“Dünya insanlara ait değildir. İnsanlar dünyaya aittir. Bütün herşey, aileyi birbirine bağlayan kan bağı gibi birbirine bağlıdır. Dünyanın başına gelen ne varsa, dünyanın evlatlarının da başına gelir.”
Vandana Shiva, İNADINA CANLI (Sinek Sekiz Yayınevi)
Doğada birimiz hepimiz, hepimiz birimiz için varız.

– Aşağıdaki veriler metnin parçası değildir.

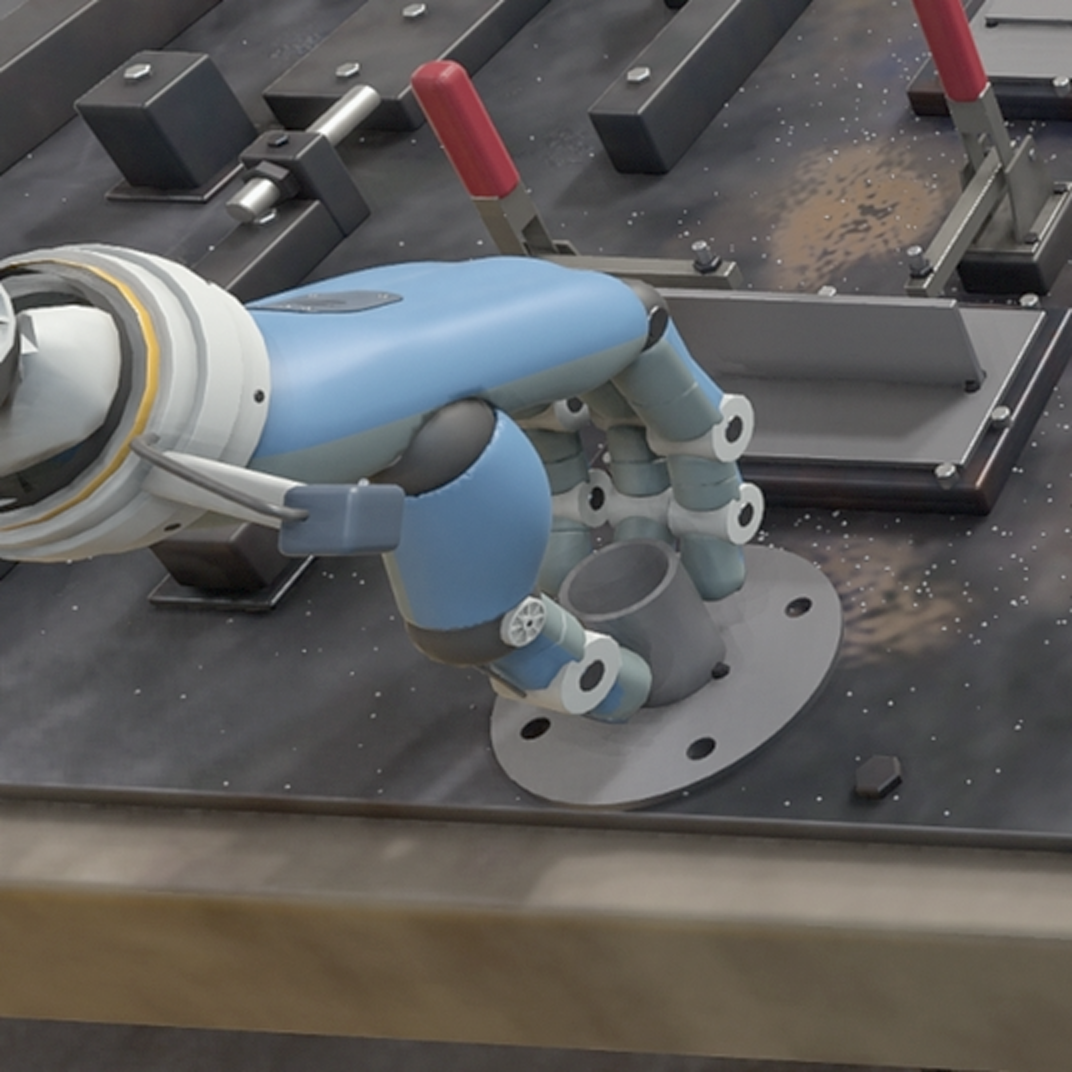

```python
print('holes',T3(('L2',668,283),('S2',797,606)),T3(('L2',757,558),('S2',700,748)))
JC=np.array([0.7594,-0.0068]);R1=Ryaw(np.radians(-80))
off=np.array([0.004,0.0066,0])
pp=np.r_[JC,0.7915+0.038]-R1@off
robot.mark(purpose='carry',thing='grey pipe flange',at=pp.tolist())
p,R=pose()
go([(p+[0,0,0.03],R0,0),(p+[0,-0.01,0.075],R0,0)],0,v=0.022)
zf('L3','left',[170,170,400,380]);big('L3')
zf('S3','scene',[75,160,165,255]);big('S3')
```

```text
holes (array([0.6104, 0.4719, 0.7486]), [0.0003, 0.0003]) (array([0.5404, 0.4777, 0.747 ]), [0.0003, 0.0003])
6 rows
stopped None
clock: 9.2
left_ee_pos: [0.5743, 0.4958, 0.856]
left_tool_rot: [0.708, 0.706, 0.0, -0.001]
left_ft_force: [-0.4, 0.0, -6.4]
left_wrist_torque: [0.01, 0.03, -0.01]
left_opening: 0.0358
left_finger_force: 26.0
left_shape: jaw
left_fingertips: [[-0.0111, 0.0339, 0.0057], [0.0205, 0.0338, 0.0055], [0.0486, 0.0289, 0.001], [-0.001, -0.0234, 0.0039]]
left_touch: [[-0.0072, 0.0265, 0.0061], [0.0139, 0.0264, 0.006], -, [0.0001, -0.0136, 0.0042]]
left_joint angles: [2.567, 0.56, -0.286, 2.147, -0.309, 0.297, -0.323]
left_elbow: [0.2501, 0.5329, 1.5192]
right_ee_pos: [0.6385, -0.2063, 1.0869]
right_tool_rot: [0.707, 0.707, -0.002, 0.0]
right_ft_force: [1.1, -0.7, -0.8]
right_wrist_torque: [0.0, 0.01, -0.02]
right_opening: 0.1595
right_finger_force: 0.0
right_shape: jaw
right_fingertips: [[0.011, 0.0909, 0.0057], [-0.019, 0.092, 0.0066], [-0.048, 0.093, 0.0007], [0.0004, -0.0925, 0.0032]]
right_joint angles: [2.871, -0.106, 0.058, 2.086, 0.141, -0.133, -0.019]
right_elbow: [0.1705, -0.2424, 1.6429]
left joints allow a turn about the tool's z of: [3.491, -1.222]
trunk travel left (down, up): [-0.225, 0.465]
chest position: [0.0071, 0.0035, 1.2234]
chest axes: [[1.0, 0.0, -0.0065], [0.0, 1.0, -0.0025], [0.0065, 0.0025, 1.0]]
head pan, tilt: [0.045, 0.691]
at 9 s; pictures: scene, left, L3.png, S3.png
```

Trophic cascade denen bir olgu var: Belli bir bölgede besin zincirinin en üst halkasında meydana gelen bir değişiklik sonucu, tüm besin zinciri, hatta bölgedeki flora ve coğrafi oluşumlar bile değişime uğrayabiliyor…
George Monbiot, aşağıdaki videolarda, 70 yıl aradan sonra 1995’te ABD’deki Yellowstone Milli Parkı’na geri getirilen kurtların yarattığı domino etkisinden ve nihayetinde derelerin akışının bile değiştiğinden söz ediyor. İki videonun metni aynı; birinde TED konuşmasının kendisi, diğerinde aynı konuşmanın görüntülerle desteklenmiş hali var…
Kurtların bazı hayvanları avladığını biliyoruz, ama çoğumuzun bilmediği, pek çok başka hayvan türüne yaşam fırsatı tanıdıkları.
Kurtlar ortadan kalkınca sayıları kontrolsüzce artan geyikler, parktaki bitki örtüsüne ciddi zarar veriyorlar. Kurtlar geldikten sonraysa kolayca av olabilecekleri vadilere ve geçitlere girmemeye başlıyorlar. Böylece o bölgelerdeki bitki örtüsü hızla büyüyor. Parkın bazı kısımlarında ağaçların boyları altı yıl içinde dört kat artıyor. Çorak vadiler kısa sürede fidanlarla kaplanıyor.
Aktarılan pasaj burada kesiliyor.